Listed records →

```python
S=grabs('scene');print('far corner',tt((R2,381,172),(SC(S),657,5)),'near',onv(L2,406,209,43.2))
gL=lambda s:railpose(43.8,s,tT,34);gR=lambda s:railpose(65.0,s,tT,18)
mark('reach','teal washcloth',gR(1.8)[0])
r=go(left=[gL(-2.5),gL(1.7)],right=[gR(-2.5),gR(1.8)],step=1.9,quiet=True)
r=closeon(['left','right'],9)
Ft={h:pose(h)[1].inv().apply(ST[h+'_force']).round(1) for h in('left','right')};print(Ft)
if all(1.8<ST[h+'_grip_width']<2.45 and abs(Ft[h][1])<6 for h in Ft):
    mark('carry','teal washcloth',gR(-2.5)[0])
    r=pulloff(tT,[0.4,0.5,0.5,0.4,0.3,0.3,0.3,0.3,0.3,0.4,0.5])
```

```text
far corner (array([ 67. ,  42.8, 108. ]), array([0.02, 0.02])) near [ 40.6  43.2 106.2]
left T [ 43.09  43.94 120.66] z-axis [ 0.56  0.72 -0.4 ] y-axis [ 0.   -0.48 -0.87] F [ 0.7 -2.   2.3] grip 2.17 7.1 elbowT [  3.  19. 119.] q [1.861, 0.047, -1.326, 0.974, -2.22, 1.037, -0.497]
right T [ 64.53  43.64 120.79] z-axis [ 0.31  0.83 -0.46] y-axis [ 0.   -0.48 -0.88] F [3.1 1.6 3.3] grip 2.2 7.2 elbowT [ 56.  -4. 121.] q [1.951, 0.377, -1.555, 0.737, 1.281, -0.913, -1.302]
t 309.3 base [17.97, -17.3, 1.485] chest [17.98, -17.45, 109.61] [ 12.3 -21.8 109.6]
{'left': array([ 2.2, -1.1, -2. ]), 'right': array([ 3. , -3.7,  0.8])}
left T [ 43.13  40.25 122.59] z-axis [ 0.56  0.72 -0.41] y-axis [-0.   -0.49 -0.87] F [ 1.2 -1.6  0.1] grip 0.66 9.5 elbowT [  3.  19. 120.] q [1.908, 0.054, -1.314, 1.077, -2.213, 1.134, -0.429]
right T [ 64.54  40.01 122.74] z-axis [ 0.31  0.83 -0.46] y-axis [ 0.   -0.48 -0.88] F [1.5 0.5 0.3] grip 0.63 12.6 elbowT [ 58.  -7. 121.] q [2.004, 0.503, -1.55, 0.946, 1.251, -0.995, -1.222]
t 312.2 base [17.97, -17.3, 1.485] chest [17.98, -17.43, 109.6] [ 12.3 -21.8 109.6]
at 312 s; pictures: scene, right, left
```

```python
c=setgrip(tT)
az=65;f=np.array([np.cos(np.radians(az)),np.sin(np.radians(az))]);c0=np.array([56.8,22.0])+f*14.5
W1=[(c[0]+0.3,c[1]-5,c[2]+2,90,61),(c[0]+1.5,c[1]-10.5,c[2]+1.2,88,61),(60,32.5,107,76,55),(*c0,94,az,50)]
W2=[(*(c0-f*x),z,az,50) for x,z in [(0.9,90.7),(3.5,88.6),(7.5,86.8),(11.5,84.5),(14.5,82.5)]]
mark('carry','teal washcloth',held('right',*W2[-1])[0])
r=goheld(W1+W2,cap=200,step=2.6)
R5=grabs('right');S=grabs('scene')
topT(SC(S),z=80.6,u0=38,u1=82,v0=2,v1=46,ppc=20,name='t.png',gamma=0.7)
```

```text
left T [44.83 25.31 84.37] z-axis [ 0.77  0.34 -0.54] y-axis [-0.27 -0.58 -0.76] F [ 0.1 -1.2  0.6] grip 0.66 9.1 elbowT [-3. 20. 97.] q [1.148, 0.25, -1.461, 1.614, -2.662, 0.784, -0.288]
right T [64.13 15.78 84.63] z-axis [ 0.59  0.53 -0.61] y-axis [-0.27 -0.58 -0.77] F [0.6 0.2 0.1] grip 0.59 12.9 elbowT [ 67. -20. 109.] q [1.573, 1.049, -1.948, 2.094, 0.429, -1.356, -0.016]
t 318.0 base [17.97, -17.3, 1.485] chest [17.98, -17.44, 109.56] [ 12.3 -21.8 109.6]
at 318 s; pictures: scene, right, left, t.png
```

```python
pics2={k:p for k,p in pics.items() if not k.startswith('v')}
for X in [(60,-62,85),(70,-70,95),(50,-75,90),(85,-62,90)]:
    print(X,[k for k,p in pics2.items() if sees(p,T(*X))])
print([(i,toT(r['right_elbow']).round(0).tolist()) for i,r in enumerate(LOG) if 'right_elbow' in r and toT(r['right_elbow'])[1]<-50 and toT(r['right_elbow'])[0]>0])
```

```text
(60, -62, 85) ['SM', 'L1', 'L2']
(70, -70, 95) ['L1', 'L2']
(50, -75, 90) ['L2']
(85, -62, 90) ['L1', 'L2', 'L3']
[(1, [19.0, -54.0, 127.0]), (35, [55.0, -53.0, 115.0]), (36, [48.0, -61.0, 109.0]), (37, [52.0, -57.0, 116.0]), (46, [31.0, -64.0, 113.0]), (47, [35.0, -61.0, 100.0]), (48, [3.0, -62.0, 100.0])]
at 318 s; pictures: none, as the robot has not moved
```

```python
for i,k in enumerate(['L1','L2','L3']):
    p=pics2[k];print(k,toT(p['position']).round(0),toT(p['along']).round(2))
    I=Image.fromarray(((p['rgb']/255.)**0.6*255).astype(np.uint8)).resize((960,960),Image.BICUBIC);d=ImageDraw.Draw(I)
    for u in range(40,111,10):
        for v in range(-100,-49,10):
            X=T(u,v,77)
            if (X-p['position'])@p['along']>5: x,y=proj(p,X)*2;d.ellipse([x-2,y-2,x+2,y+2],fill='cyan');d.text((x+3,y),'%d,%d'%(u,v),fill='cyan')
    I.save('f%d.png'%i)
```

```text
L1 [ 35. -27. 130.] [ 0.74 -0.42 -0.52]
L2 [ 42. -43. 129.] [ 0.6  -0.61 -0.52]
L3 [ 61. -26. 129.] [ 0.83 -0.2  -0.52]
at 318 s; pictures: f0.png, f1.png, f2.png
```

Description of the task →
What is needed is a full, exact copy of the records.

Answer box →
```python
S=grabs('scene');print('far corner',tt((R2,381,172),(SC(S),657,5)),'near',onv(L2,406,209,43.2))
gL=lambda s:railpose(43.8,s,tT,34);gR=lambda s:railpose(65.0,s,tT,18)
mark('reach','teal washcloth',gR(1.8)[0])
r=go(left=[gL(-2.5),gL(1.7)],right=[gR(-2.5),gR(1.8)],step=1.9,quiet=True)
r=closeon(['left','right'],9)
Ft={h:pose(h)[1].inv().apply(ST[h+'_force']).round(1) for h in('left','right')};print(Ft)
if all(1.8<ST[h+'_grip_width']<2.45 and abs(Ft[h][1])<6 for h in Ft):
    mark('carry','teal washcloth',gR(-2.5)[0])
    r=pulloff(tT,[0.4,0.5,0.5,0.4,0.3,0.3,0.3,0.3,0.3,0.4,0.5])
```

```text
far corner (array([ 67. ,  42.8, 108. ]), array([0.02, 0.02])) near [ 40.6  43.2 106.2]
left T [ 43.09  43.94 120.66] z-axis [ 0.56  0.72 -0.4 ] y-axis [ 0.   -0.48 -0.87] F [ 0.7 -2.   2.3] grip 2.17 7.1 elbowT [  3.  19. 119.] q [1.861, 0.047, -1.326, 0.974, -2.22, 1.037, -0.497]
right T [ 64.53  43.64 120.79] z-axis [ 0.31  0.83 -0.46] y-axis [ 0.   -0.48 -0.88] F [3.1 1.6 3.3] grip 2.2 7.2 elbowT [ 56.  -4. 121.] q [1.951, 0.377, -1.555, 0.737, 1.281, -0.913, -1.302]
t 309.3 base [17.97, -17.3, 1.485] chest [17.98, -17.45, 109.61] [ 12.3 -21.8 109.6]
{'left': array([ 2.2, -1.1, -2. ]), 'right': array([ 3. , -3.7,  0.8])}
left T [ 43.13  40.25 122.59] z-axis [ 0.56  0.72 -0.41] y-axis [-0.   -0.49 -0.87] F [ 1.2 -1.6  0.1] grip 0.66 9.5 elbowT [  3.  19. 120.] q [1.908, 0.054, -1.314, 1.077, -2.213, 1.134, -0.429]
right T [ 64.54  40.01 122.74] z-axis [ 0.31  0.83 -0.46] y-axis [ 0.   -0.48 -0.88] F [1.5 0.5 0.3] grip 0.63 12.6 elbowT [ 58.  -7. 121.] q [2.004, 0.503, -1.55, 0.946, 1.251, -0.995, -1.222]
t 312.2 base [17.97, -17.3, 1.485] chest [17.98, -17.43, 109.6] [ 12.3 -21.8 109.6]
at 312 s; pictures: scene, right, left
```

```python
c=setgrip(tT)
az=65;f=np.array([np.cos(np.radians(az)),np.sin(np.radians(az))]);c0=np.array([56.8,22.0])+f*14.5
W1=[(c[0]+0.3,c[1]-5,c[2]+2,90,61),(c[0]+1.5,c[1]-10.5,c[2]+1.2,88,61),(60,32.5,107,76,55),(*c0,94,az,50)]
W2=[(*(c0-f*x),z,az,50) for x,z in [(0.9,90.7),(3.5,88.6),(7.5,86.8),(11.5,84.5),(14.5,82.5)]]
mark('carry','teal washcloth',held('right',*W2[-1])[0])
r=goheld(W1+W2,cap=200,step=2.6)
R5=grabs('right');S=grabs('scene')
topT(SC(S),z=80.6,u0=38,u1=82,v0=2,v1=46,ppc=20,name='t.png',gamma=0.7)
```

```text
left T [44.83 25.31 84.37] z-axis [ 0.77  0.34 -0.54] y-axis [-0.27 -0.58 -0.76] F [ 0.1 -1.2  0.6] grip 0.66 9.1 elbowT [-3. 20. 97.] q [1.148, 0.25, -1.461, 1.614, -2.662, 0.784, -0.288]
right T [64.13 15.78 84.63] z-axis [ 0.59  0.53 -0.61] y-axis [-0.27 -0.58 -0.77] F [0.6 0.2 0.1] grip 0.59 12.9 elbowT [ 67. -20. 109.] q [1.573, 1.049, -1.948, 2.094, 0.429, -1.356, -0.016]
t 318.0 base [17.97, -17.3, 1.485] chest [17.98, -17.44, 109.56] [ 12.3 -21.8 109.6]
at 318 s; pictures: scene, right, left, t.png
```

```python
pics2={k:p for k,p in pics.items() if not k.startswith('v')}
for X in [(60,-62,85),(70,-70,95),(50,-75,90),(85,-62,90)]:
    print(X,[k for k,p in pics2.items() if sees(p,T(*X))])
print([(i,toT(r['right_elbow']).round(0).tolist()) for i,r in enumerate(LOG) if 'right_elbow' in r and toT(r['right_elbow'])[1]<-50 and toT(r['right_elbow'])[0]>0])
```

```text
(60, -62, 85) ['SM', 'L1', 'L2']
(70, -70, 95) ['L1', 'L2']
(50, -75, 90) ['L2']
(85, -62, 90) ['L1', 'L2', 'L3']
[(1, [19.0, -54.0, 127.0]), (35, [55.0, -53.0, 115.0]), (36, [48.0, -61.0, 109.0]), (37, [52.0, -57.0, 116.0]), (46, [31.0, -64.0, 113.0]), (47, [35.0, -61.0, 100.0]), (48, [3.0, -62.0, 100.0])]
at 318 s; pictures: none, as the robot has not moved
```

```python
for i,k in enumerate(['L1','L2','L3']):
    p=pics2[k];print(k,toT(p['position']).round(0),toT(p['along']).round(2))
    I=Image.fromarray(((p['rgb']/255.)**0.6*255).astype(np.uint8)).resize((960,960),Image.BICUBIC);d=ImageDraw.Draw(I)
    for u in range(40,111,10):
        for v in range(-100,-49,10):
            X=T(u,v,77)
            if (X-p['position'])@p['along']>5: x,y=proj(p,X)*2;d.ellipse([x-2,y-2,x+2,y+2],fill='cyan');d.text((x+3,y),'%d,%d'%(u,v),fill='cyan')
    I.save('f%d.png'%i)
```

```text
L1 [ 35. -27. 130.] [ 0.74 -0.42 -0.52]
L2 [ 42. -43. 129.] [ 0.6  -0.61 -0.52]
L3 [ 61. -26. 129.] [ 0.83 -0.2  -0.52]
at 318 s; pictures: f0.png, f1.png, f2.png
```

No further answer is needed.